Alright, so you have the necessary equipment and a bag of delicious coffee; let’s get to the recipe!


This recipe makes one 10oz cup of coffee

Phase 1 — Prep:

1. Bring 600g of filtered water to 203°F/95°C.

Coffee is over 98% water, so using filtered water, rather than tap, will allow your coffee to really shine.

While 203°F/95°C is a good temperature for most coffees, if you prefer dark roasted coffee, we recommend reducing the temperature to 195°F/91°C. Conversely, if you prefer very light roasted coffee, you might try raising the temperature to 208°F/98°C.

2. Grind 20g of delicious coffee medium fine.

It’s difficult to give an exact recommendation for grind size, as it varies from coffee to coffee and with each person’s preference. Start with a grind that resembles table salt. If the coffee tastes overly acidic, move the grind slightly finer. If the coffee tastes bitter, move the grind slightly coarser. It’s a good practice to only change the grind by a small amount, usually only one step in either direction, as even small changes make a big difference in the cup.
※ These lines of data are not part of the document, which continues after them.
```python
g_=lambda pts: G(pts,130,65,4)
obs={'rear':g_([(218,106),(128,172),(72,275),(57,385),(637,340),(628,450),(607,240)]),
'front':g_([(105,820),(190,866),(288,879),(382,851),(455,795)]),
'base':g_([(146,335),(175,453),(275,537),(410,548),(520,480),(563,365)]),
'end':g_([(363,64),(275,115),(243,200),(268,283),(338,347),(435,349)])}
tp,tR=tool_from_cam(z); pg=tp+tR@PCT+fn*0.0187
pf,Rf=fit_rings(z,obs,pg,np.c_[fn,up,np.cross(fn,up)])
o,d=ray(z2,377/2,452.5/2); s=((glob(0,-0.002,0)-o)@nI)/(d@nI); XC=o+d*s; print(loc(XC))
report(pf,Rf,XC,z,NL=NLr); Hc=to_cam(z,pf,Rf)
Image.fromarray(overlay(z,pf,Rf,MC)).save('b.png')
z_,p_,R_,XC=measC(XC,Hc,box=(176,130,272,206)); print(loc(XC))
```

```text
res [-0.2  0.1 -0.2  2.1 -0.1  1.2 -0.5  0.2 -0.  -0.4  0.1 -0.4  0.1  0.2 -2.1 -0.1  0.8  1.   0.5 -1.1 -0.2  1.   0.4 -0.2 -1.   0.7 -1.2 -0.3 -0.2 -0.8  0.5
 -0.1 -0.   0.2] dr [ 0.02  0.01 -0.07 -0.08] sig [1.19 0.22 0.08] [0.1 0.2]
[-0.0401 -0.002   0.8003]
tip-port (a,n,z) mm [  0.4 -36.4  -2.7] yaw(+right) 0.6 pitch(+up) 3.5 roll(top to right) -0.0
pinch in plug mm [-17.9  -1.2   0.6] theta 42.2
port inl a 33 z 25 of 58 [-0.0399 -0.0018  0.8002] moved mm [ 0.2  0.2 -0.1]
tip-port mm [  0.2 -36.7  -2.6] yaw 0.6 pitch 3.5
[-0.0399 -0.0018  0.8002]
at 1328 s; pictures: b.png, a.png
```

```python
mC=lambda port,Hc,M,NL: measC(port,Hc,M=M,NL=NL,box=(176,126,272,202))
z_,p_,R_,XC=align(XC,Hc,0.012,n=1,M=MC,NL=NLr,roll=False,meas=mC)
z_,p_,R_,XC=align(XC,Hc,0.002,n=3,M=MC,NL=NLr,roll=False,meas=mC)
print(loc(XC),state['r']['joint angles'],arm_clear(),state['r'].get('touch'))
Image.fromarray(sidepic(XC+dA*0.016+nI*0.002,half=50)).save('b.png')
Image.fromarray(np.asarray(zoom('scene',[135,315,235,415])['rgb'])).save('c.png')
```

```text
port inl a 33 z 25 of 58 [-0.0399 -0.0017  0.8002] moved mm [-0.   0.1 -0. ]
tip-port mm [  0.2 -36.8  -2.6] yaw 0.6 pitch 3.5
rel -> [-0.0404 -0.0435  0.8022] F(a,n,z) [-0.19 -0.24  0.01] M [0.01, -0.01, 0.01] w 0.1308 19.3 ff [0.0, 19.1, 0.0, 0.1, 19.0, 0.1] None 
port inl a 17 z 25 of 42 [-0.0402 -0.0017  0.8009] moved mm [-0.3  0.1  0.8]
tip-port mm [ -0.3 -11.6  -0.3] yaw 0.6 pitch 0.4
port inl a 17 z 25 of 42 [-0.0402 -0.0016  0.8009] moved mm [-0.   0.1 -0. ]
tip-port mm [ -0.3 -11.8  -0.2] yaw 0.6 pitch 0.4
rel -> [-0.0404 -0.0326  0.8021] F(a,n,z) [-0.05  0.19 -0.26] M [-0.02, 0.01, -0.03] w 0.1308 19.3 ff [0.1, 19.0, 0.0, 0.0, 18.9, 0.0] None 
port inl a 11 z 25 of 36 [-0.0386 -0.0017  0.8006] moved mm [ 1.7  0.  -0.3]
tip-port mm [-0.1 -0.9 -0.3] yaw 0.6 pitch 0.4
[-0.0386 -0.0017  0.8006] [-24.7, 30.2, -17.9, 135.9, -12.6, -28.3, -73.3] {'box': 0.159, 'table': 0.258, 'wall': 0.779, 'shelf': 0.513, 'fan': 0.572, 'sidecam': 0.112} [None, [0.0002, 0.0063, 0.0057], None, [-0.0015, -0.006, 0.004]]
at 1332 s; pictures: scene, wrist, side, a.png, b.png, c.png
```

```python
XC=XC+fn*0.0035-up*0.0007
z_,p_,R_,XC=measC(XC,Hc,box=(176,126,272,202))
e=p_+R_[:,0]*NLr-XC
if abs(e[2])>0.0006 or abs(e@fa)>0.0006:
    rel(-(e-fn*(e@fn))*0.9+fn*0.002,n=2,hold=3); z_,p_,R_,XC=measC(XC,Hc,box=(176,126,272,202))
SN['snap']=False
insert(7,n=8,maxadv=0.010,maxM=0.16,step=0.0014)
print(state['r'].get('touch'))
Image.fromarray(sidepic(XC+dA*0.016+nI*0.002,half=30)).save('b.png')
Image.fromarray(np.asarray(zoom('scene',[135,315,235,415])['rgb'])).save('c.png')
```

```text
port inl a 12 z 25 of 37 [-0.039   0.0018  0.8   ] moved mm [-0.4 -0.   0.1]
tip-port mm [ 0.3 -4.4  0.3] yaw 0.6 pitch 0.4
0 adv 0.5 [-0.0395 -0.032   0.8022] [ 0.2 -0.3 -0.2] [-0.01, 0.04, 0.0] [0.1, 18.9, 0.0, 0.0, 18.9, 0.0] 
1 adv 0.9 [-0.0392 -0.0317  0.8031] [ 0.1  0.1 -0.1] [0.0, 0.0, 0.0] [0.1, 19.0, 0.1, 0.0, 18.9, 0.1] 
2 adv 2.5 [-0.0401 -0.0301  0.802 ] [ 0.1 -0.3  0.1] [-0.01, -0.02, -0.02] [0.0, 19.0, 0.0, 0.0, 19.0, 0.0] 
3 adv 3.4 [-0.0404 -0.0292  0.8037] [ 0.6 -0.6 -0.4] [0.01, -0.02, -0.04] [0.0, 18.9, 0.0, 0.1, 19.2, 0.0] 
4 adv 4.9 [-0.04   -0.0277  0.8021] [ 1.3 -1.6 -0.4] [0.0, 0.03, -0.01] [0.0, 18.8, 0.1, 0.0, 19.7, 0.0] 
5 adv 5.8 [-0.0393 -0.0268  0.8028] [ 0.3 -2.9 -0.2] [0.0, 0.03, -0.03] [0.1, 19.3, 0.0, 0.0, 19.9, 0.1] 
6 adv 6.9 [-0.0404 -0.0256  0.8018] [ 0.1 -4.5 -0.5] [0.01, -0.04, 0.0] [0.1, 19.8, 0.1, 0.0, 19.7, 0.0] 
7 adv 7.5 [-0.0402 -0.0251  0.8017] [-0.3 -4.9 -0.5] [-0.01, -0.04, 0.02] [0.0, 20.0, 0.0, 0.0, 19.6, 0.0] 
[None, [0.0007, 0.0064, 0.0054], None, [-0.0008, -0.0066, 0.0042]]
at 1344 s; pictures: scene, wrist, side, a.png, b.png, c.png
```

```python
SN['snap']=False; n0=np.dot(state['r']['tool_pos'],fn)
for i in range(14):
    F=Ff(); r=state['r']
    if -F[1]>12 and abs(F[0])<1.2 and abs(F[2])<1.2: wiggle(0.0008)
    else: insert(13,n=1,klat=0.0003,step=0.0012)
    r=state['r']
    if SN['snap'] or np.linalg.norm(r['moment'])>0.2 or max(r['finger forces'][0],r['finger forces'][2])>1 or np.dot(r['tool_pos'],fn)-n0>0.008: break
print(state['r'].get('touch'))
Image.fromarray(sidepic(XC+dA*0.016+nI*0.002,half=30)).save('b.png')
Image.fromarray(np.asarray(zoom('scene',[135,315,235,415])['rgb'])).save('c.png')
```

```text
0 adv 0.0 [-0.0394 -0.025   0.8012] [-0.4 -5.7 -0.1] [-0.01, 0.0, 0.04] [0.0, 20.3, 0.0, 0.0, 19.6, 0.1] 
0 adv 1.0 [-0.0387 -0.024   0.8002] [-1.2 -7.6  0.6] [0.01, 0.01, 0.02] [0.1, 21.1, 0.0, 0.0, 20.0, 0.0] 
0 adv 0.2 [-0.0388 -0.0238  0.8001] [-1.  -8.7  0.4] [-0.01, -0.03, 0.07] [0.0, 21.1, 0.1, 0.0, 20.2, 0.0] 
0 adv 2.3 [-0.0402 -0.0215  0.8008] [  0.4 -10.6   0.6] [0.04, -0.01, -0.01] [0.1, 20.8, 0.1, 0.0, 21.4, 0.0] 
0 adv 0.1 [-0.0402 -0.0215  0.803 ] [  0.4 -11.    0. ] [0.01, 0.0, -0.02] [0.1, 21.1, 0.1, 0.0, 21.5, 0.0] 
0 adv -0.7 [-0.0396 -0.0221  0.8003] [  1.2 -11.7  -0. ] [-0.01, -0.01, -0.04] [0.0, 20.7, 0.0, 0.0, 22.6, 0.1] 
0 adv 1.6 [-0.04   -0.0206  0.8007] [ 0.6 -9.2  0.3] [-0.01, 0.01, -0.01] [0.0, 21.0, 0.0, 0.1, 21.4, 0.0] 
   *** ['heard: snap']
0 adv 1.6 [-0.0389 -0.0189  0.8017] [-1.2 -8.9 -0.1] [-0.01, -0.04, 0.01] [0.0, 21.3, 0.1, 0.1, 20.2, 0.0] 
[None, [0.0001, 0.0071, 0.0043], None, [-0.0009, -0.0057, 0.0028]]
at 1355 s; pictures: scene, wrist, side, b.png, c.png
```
3. Place a filter in the brewer, then place the brewer atop the carafe.

If your filter papers have a pressed seam, crease the filter parallel to the seam so the filter lays flush against the brewer.

4. Rinse the filter and discard the rinse water.

This will rinse any paper taste out of the filter and help preheat the brewer.


5. Place the brewer and carafe atop the scale and add the ground coffee.
For the full experience, give the coffee a sniff before adding it to the brewer. When coffee is ground, it begins releasing volatile compounds, which can range from bright and fruity to rich and chocolatey!

6. Tare out the scale.
Bring the scale to a reading of zero by pushing the button that says either “tare” or “zero”.

7. With a spoon, gently create a small well in the ground coffee.

When we make our first pour, called the “bloom”, this well will make wetting the grounds thoroughly a little easier.

Phase 2 — Brewing:

1. Start the timer and immediately pour until the scale reads 60g.

(The pour should take about 15 seconds)

This first pour, known as the “bloom,” allows gases trapped inside the coffee to escape so they don’t inhibit extraction. You will be able to see bubbles being released and the grounds will rise slightly, hence the term bloom.

2. Gently swirl the brewer to ensure all the grounds are fully saturated.

Gently swirl the brewer in a circular motion once or twice until the grounds appear evenly wet. It’s best not to overdo this step by agitating too aggressively, but it is important that all the grounds are in contact with the water.

3. At 45 seconds, begin pouring steadily in a circular motion until the scale reads 340g.

(The pour should take about 1 minute.)

Using a gentle stream, pour from a consistent height in a circular motion to evenly cover the coffee bed. It’s best not to pour directly on the filter, as some of that water will escape through the side of the filter without touching the ground coffee. It’s okay to pour onto the filter a small amount to knock any floating coffee down into the bed.

4. Gently swirl the brewer.

Like the bloom, swirl the brewer in a circular motion. This will help settle the grounds to the bottom of the brewer and create a flat bed of coffee, which helps ensure even extraction.

5. Allow the brewer to drain completely.

The total brew time should be between 2:30 and 4:30. If the drain time falls out of this range, consider adjusting the grind (coarser to shorten or finer to lengthen), but grind should primarily be adjusted based on taste, not brew-time.

Phase 3 — Enjoy:

1. Allow the coffee to cool for at least 5 minutes before consuming.

We know you just brewed your favorite coffee and you’re ready to give it a taste, but your coffee will be much more flavorful if you allow it to cool slightly before consuming. Personally, I allow 8 minutes for my coffee to cool, and in professional coffee tastings called cuppings, coffee is tasted for as long as 20 minutes after brewing. Give it a try; you’ll be surprised by how much of a difference it makes.

Did pour over brewing bring a little something extra to your favorite coffee? Have you tried brewing a new coffee from a local roaster? Have you experimented with variations of this pour over recipe? We’d love to hear about your pour over experiences! Send us a message on our Facebook page.

Slim Pickens

Driven Coffee’s Pour Over Recipe
(This recipe makes one 10oz cup of coffee)
20g Coffee, Ground, Medium Fine
340g Water, Filtered, 203°F/95°C
1. Rinse paper filter and discard rinse water.
2. Add ground coffee and make a small well.
3. Tare scale to zero.
0:00 Pour until scale reads 60g in 15 seconds, then gently swirl the brewer.
0:45 Pour until scale reads 340g in about 1 minute, then gently swirl brewer.
2:30-4:30 Allow to drain completely.
1. Allow 5 minutes for the coffee to cool.